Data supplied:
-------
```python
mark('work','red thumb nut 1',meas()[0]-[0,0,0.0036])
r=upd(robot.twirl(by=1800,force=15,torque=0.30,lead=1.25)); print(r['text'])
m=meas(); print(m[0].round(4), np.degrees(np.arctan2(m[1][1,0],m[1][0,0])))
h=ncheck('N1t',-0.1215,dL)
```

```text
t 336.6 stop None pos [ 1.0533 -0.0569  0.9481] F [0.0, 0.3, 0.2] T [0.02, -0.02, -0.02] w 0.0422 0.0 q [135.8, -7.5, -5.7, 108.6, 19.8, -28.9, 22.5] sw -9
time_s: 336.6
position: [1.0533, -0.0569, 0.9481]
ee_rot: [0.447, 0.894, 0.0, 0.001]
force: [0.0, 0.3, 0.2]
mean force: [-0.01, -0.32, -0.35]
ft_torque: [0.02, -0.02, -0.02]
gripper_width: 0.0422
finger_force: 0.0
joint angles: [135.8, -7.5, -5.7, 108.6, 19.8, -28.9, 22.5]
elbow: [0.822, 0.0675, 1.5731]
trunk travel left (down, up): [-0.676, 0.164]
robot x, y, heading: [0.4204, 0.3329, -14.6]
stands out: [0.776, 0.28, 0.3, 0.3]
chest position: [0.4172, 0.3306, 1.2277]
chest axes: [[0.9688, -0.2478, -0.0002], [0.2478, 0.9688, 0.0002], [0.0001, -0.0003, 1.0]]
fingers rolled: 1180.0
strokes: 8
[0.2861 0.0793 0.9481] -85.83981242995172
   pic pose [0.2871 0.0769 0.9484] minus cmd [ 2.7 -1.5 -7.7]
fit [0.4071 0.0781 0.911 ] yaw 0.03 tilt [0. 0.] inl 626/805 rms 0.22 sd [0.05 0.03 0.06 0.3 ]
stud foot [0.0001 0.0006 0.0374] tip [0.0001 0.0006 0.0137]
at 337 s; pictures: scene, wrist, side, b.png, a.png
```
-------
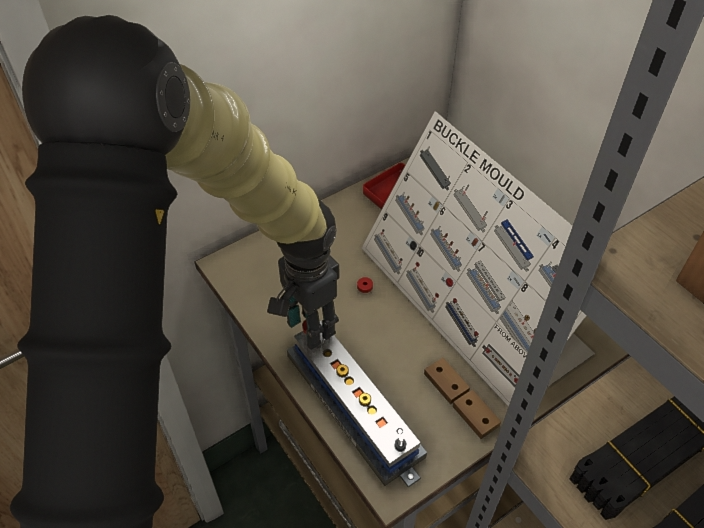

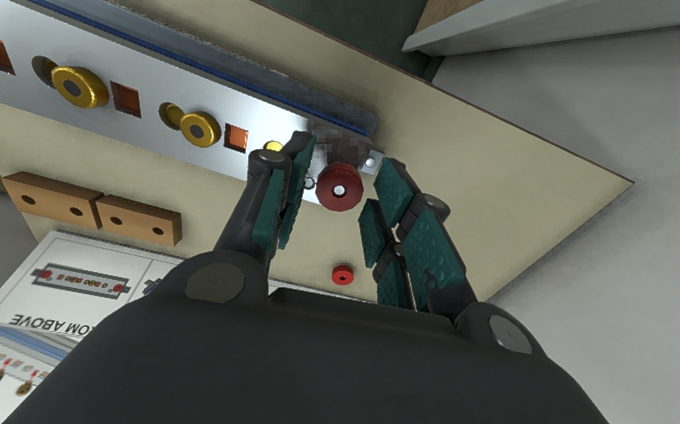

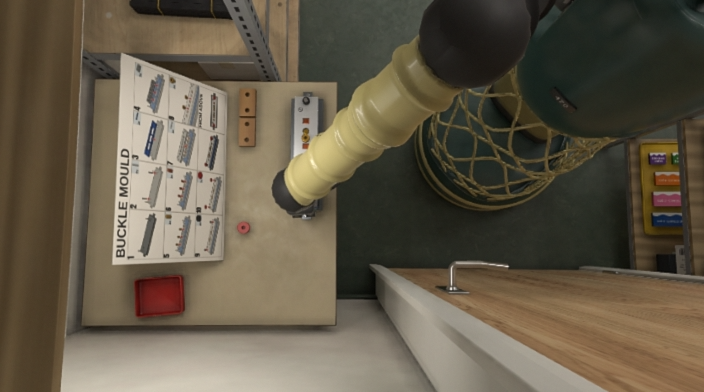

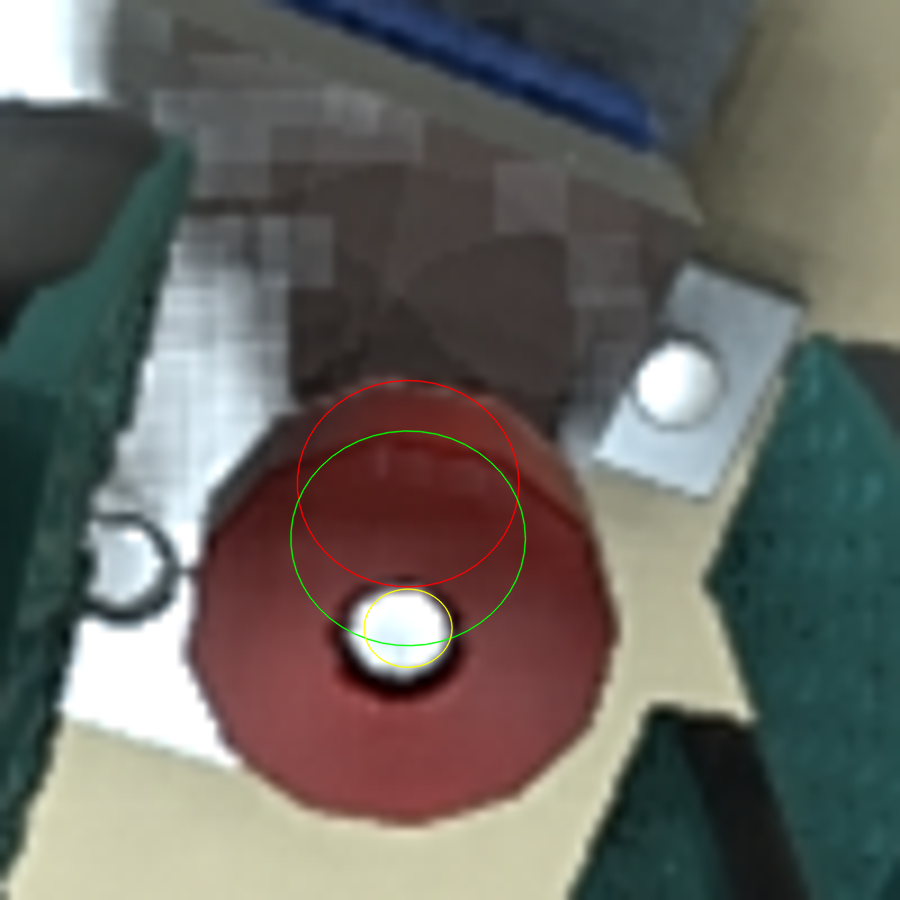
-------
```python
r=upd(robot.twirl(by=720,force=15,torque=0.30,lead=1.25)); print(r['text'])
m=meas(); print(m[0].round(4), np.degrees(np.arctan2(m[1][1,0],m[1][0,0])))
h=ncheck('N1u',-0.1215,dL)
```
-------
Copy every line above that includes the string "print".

r=upd(robot.twirl(by=1800,force=15,torque=0.30,lead=1.25)); print(r['text'])
m=meas(); print(m[0].round(4), np.degrees(np.arctan2(m[1][1,0],m[1][0,0])))
r=upd(robot.twirl(by=720,force=15,torque=0.30,lead=1.25)); print(r['text'])
m=meas(); print(m[0].round(4), np.degrees(np.arctan2(m[1][1,0],m[1][0,0])))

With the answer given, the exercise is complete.